Valerent discontinued its relationship with the National Service Network in the
first quarter of 2002 because it could not realize as high of margins on the
work directed its way by that network.

INX gross profit in 2002 was $3,421 as compared to $1,112 in 2001, an
increase of $2,309 (207.6%) for a gross margin rate of 11.1% in 2002 compared to
10.3% in 2001. The increase in gross profit is consistent with an increase in
revenues of $19,963, and with better pricing from Cisco after achieving Cisco
Gold levels, along with higher levels of service revenues.

Stratasoft gross profit decreased by $290 (7.4 %) to $3,649 in 2002 from
$3,939 in 2001. Gross margin rates for Stratasoft were 55.5% in 2002 as compared
to 54.3% in 2001. The decreased gross profit is consistent with a decrease in
revenues of $688. As discussed above, Stratasoft's revenues, and consequently
its gross profit, suffered from a large portion of its booked orders for the
fourth quarter being booked late in the quarter, resulting in lower recognized
revenue and gross profit for both the fourth quarter and the current year.

Selling, General and Administrative Expenses.

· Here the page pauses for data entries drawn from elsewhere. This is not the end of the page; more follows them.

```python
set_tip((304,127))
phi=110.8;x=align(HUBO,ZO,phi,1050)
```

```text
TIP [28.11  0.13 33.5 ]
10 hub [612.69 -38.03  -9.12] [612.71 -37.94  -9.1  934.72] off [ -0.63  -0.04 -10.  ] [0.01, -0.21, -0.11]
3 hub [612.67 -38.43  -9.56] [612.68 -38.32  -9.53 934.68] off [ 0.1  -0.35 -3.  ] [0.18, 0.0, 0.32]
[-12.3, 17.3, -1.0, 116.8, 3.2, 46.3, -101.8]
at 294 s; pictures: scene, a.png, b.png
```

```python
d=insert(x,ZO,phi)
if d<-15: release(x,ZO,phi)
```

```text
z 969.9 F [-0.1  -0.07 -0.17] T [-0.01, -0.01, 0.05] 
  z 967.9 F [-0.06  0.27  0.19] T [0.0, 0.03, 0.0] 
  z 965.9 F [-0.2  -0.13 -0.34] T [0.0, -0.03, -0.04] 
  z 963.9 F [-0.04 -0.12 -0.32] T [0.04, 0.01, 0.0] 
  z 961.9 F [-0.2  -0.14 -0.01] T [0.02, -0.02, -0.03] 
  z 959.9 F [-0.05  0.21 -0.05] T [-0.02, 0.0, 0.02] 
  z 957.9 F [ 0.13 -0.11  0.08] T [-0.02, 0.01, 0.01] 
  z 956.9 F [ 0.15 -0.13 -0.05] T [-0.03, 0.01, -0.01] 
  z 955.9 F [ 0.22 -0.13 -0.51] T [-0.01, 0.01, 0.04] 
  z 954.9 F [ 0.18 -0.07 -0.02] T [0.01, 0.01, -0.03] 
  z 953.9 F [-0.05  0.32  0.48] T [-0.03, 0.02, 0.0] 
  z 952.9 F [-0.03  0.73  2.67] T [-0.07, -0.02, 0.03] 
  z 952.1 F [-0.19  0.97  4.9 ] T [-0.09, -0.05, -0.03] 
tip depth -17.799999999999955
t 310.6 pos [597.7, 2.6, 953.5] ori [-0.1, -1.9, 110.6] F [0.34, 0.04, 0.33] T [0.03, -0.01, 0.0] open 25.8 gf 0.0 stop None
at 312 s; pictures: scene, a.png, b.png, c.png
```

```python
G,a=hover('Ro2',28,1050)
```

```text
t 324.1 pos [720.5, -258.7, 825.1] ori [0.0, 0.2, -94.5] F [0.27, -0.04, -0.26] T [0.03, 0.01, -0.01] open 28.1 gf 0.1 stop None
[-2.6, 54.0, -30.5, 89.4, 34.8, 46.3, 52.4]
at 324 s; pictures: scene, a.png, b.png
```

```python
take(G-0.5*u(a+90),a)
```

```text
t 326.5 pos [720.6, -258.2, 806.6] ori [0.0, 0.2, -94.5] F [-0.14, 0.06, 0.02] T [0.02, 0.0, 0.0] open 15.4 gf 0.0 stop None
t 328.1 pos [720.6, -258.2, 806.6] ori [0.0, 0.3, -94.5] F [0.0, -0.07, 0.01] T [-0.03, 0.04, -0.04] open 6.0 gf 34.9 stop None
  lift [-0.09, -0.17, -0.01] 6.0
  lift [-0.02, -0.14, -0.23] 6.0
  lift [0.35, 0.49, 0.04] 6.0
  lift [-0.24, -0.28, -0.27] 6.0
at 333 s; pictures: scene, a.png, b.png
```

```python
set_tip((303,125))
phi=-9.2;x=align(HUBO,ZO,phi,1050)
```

Selling, general and
administrative expenses increased $52 (0.1%) to $10,625 in 2002 from $10,573 in
2001. As a percentage of total revenue, selling, general and administrative
expenses for continuing operations decreased to 25.3% in 2002 from 44.8% in
2001.





Valerent selling, general and administrative expenses decreased $841,
primarily due to sales and administrative staff reductions, as well as reduced
bad debt expense. INX selling, general and administrative expenses increased
$442, primarily due to increased sales compensation that is consistent with
increased revenues of $19,963. Stratasoft's selling, general and administrative
expenses increased $901 attributable primarily to increased bad debt expense and
to Stratasoft's lower legal expense in 2001 due to settlement of the eshare
lawsuit resulting in an insurance reimbursement of legal fees incurred in the
defense and recorded prior to 2001. Other factors contributing to Stratasoft's
increase include increases in rent, promotion and advertising and insurance.
Corporate selling, general and administrative expenses decreased by $478, also
primarily due to administrative staff reductions. Other contributing factors in
the Corporate decrease are decreases in legal expense, bad debt expense, general
office expenses and utilities.

Operating Loss. Operating loss decreased $1,922 to an operating loss of
$2,356 in 2002 from a loss of $4,278 in 2001 due primarily to the increase in
gross profit of $1,974 and the increase in selling, general and administrative
expenses of $52. Valerent's operating loss decreased $775 to $1,037 in 2002
from $1,812 in 2001. INX's operating loss decreased $1,867 to a loss of $124 in
2002 from $1,991 in 2001. Stratasoft's operating loss of $273 in 2002 compares
to an operating income of $918 in 2001, a decrease of $1,191. The operating loss
for the Corporate Segment decreased $471 to an operating loss of $922 in 2002
compared to an operating loss of $1,393 in 2001.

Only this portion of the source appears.